The most commonly used measure of syntax complexity is the mean length of utterance, also known as MLU. This measure is independent from how often children talk and focuses on the complexity and development of their grammatical systems, including morphological and syntactic development. The number representing a person's MLU corresponds to the complexity of the syntax being used. In general, as the MLU increases, the syntactic complexity also increases. Typically, the average MLU corresponds to a child's age due to their increase in working memory, which allows for sentences to be of greater syntactic complexity. For example, the average MLU of a 7-year-old child is 7 words. However, children show more individual variability of syntactic performance with more complex syntax. Complex syntax have a higher number of phrases and clause levels, therefore adding more words to the overall syntactic structure. Seeing as there are more individual differences in MLU and syntactic development as children get older, MLU is particularly used to measure grammatical complexity among school-aged children. Other types of segmentation strategies for discourse are the T-unit and C-unit (communicative unit).

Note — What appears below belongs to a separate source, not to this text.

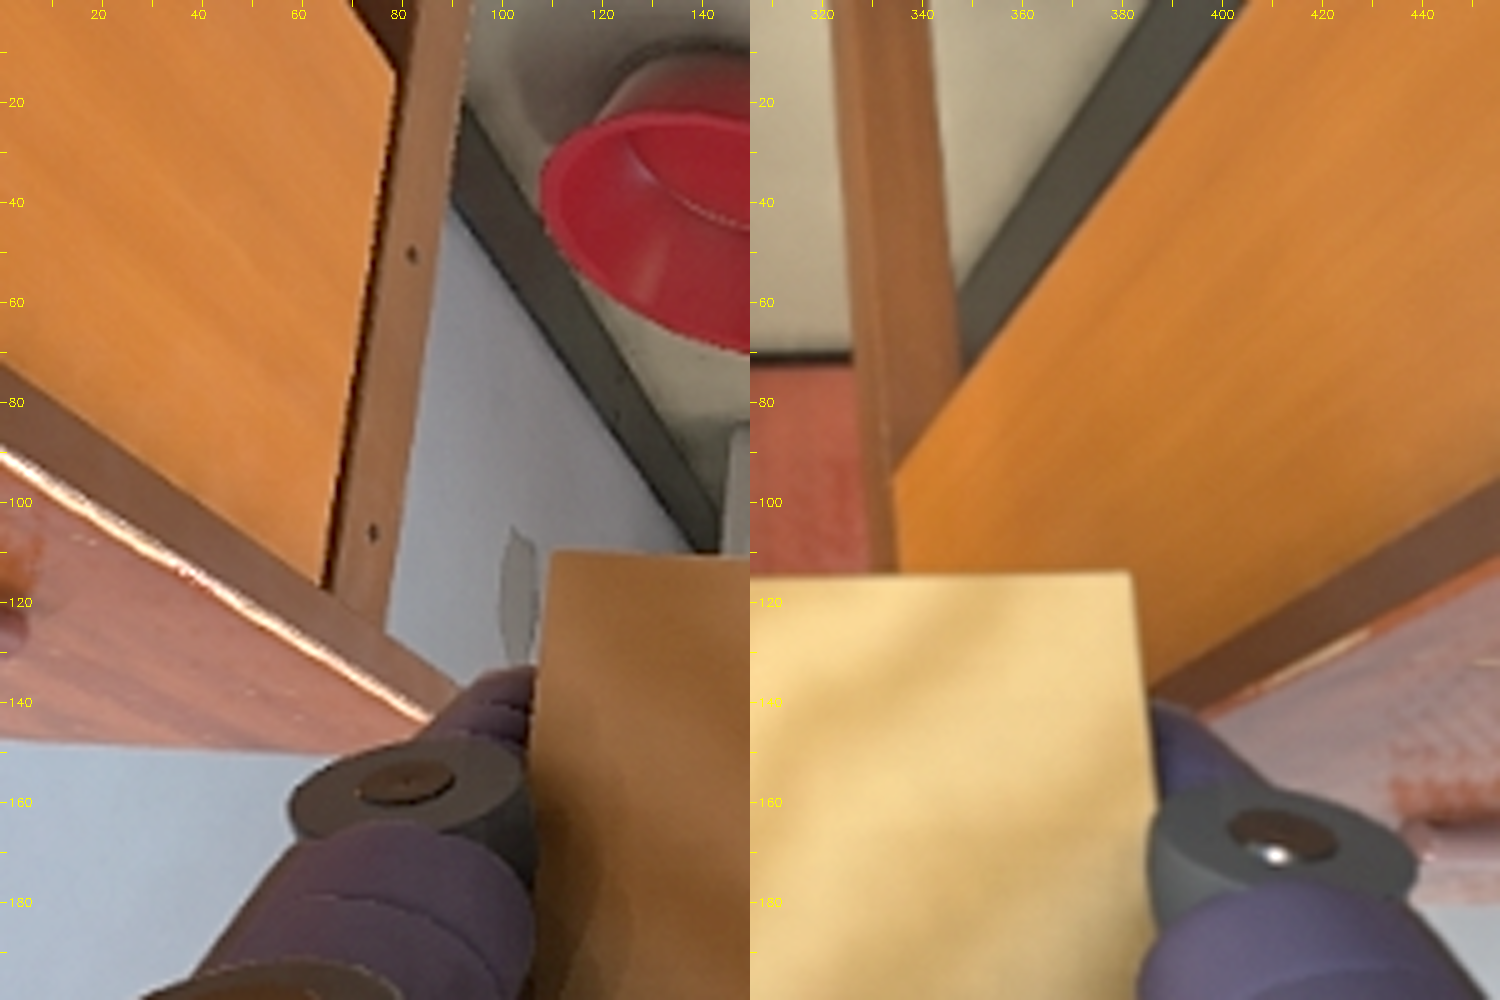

If these two measurements are used to account for discourse, the average length of the sentence will be lower than if MLU is used alone. Both the T-units and C-units count each clause as a new unit, hence a lower number of units.

Typical MLU per age group can be found in the following table, according to Roger Brown's five stages of syntactic and morphological development:

| Stage | MLU | Approximate Age (in months) |
|---|---|---|
| 1 | 1.0-2.0 | 12-26 |
| 2 | 2.0-2.5 | 27-30 |
| 3 | 2.5-3.0 | 31-34 |
| 4 | 3.0-3.75 | 35-40 |
| 5 | 3.75-4.5 | 41-46 |
| 6 | 4.5+ | 47+ |

Here are the steps for calculating MLU:

1. Acquire a language sample of about 50-100 utterances
2. Count the number of morphemes said by the child, then divide by the number of utterances
3. The investigator can assess what stage of syntactic development the child is at, based on their MLU

Here's an example of how to calculate MLU:

| Example utterance | Morpheme and MLU Analysis | Total MLU |
|---|---|---|
| go home now | go (=1) home (=1) now (=1) | 3 |
| I live in Billingham | I (=1) live (=1) in (=1) Billingham (=1) | 4 |
| Mommy kissed my Daddy | Mommy (=1) kiss (=1) -ed (=1) my (=1) daddy (=1) | 5 |
| I like your dogs | I (=1) like (=1) your (=1) dog (=1) -s (=1) | 5 |

In total there are 17 morphemes in this data set. In order to find the MLU, we divide the total number of morphemes (17) by the total number of utterances (4). In this particular data set, the mean length of utterance is 17/4 = 4.25.

===Clause density===

Clause density refers to the degree to which utterances contain dependent clauses. This density is calculated as a ratio of the total number of clauses across sentences, divide by the number of sentences in a discourse sample. For example, if the clause density is 2.0, the ratio would indicate that the sentence being analyzed has 2 clauses on average: one main clause and one subordinate clause.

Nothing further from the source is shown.